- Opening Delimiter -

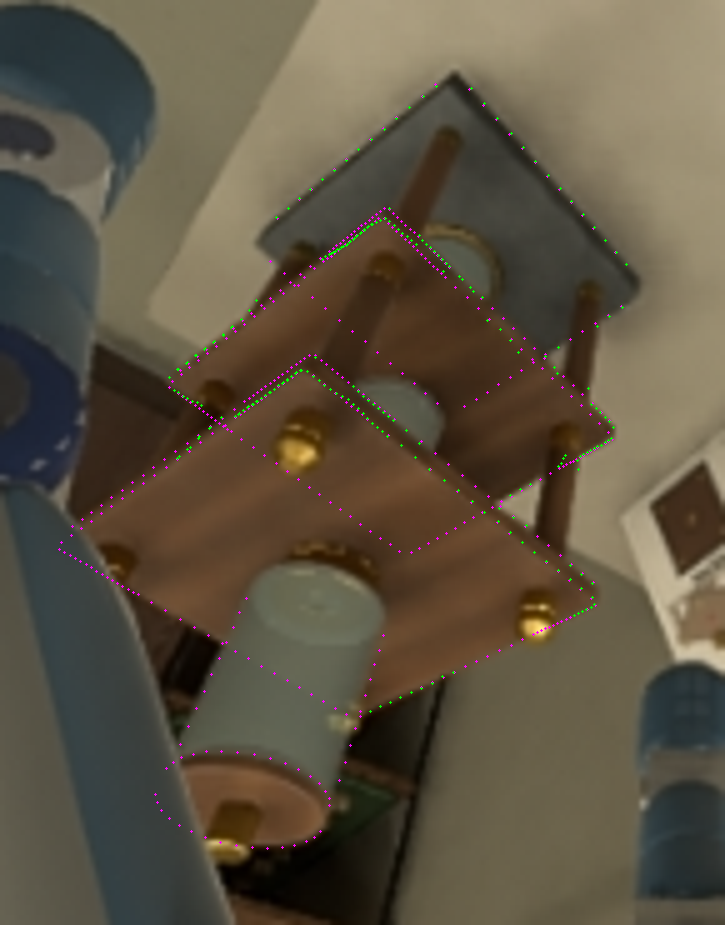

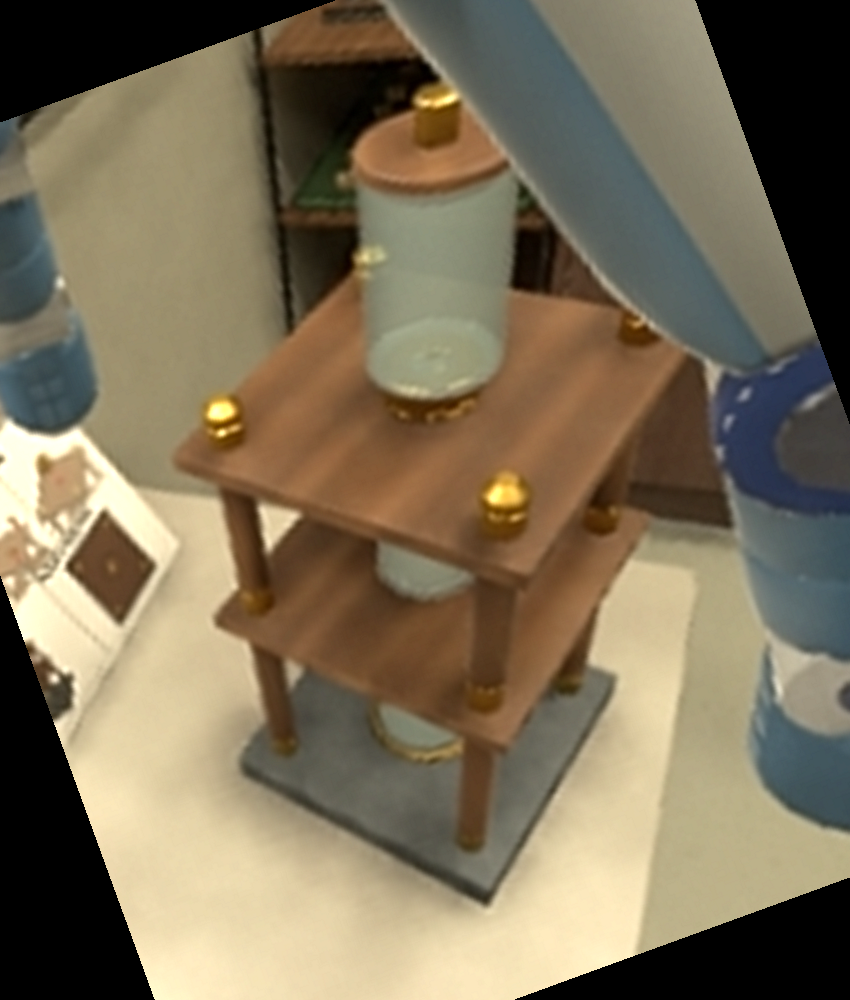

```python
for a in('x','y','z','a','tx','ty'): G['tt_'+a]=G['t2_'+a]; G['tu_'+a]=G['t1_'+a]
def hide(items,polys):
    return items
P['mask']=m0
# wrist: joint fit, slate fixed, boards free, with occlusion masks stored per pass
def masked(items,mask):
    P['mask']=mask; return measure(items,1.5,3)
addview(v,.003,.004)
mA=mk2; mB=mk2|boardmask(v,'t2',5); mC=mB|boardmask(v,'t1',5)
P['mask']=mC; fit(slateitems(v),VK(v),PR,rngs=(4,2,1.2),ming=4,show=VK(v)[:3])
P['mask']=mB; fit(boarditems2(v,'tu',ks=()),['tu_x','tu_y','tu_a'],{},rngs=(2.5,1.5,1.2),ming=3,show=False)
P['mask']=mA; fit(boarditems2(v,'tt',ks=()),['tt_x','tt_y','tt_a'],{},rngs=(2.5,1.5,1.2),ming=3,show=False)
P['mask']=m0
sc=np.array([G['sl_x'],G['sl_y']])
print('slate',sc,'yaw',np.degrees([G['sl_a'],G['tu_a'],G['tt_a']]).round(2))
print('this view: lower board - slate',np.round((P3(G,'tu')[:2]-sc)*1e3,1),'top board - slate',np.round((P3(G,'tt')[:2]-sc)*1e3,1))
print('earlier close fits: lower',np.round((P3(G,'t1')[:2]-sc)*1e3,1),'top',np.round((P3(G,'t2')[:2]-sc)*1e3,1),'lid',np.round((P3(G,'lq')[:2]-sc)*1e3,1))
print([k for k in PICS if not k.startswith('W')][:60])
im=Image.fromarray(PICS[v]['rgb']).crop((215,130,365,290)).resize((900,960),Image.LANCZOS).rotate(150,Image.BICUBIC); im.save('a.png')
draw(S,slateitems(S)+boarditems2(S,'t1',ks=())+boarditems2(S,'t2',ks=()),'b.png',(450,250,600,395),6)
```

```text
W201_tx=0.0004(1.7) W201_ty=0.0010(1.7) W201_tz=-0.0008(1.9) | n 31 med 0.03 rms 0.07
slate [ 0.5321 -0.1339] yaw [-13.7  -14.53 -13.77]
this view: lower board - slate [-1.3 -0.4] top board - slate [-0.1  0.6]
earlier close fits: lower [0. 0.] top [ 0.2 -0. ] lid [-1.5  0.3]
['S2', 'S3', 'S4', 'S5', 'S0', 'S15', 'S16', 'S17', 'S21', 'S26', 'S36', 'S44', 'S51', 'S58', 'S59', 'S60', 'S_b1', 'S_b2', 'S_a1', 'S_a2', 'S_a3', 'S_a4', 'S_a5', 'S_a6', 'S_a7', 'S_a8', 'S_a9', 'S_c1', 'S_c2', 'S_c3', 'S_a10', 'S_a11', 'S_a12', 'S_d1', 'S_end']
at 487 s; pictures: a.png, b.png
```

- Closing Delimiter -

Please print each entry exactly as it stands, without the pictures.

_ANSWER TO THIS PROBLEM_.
```python
for a in('x','y','z','a','tx','ty'): G['tt_'+a]=G['t2_'+a]; G['tu_'+a]=G['t1_'+a]
def hide(items,polys):
    return items
P['mask']=m0
# wrist: joint fit, slate fixed, boards free, with occlusion masks stored per pass
def masked(items,mask):
    P['mask']=mask; return measure(items,1.5,3)
addview(v,.003,.004)
mA=mk2; mB=mk2|boardmask(v,'t2',5); mC=mB|boardmask(v,'t1',5)
P['mask']=mC; fit(slateitems(v),VK(v),PR,rngs=(4,2,1.2),ming=4,show=VK(v)[:3])
P['mask']=mB; fit(boarditems2(v,'tu',ks=()),['tu_x','tu_y','tu_a'],{},rngs=(2.5,1.5,1.2),ming=3,show=False)
P['mask']=mA; fit(boarditems2(v,'tt',ks=()),['tt_x','tt_y','tt_a'],{},rngs=(2.5,1.5,1.2),ming=3,show=False)
P['mask']=m0
sc=np.array([G['sl_x'],G['sl_y']])
print('slate',sc,'yaw',np.degrees([G['sl_a'],G['tu_a'],G['tt_a']]).round(2))
print('this view: lower board - slate',np.round((P3(G,'tu')[:2]-sc)*1e3,1),'top board - slate',np.round((P3(G,'tt')[:2]-sc)*1e3,1))
print('earlier close fits: lower',np.round((P3(G,'t1')[:2]-sc)*1e3,1),'top',np.round((P3(G,'t2')[:2]-sc)*1e3,1),'lid',np.round((P3(G,'lq')[:2]-sc)*1e3,1))
print([k for k in PICS if not k.startswith('W')][:60])
im=Image.fromarray(PICS[v]['rgb']).crop((215,130,365,290)).resize((900,960),Image.LANCZOS).rotate(150,Image.BICUBIC); im.save('a.png')
draw(S,slateitems(S)+boarditems2(S,'t1',ks=())+boarditems2(S,'t2',ks=()),'b.png',(450,250,600,395),6)
```

```text
W201_tx=0.0004(1.7) W201_ty=0.0010(1.7) W201_tz=-0.0008(1.9) | n 31 med 0.03 rms 0.07
slate [ 0.5321 -0.1339] yaw [-13.7  -14.53 -13.77]
this view: lower board - slate [-1.3 -0.4] top board - slate [-0.1  0.6]
earlier close fits: lower [0. 0.] top [ 0.2 -0. ] lid [-1.5  0.3]
['S2', 'S3', 'S4', 'S5', 'S0', 'S15', 'S16', 'S17', 'S21', 'S26', 'S36', 'S44', 'S51', 'S58', 'S59', 'S60', 'S_b1', 'S_b2', 'S_a1', 'S_a2', 'S_a3', 'S_a4', 'S_a5', 'S_a6', 'S_a7', 'S_a8', 'S_a9', 'S_c1', 'S_c2', 'S_c3', 'S_a10', 'S_a11', 'S_a12', 'S_d1', 'S_end']
at 487 s; pictures: a.png, b.png
```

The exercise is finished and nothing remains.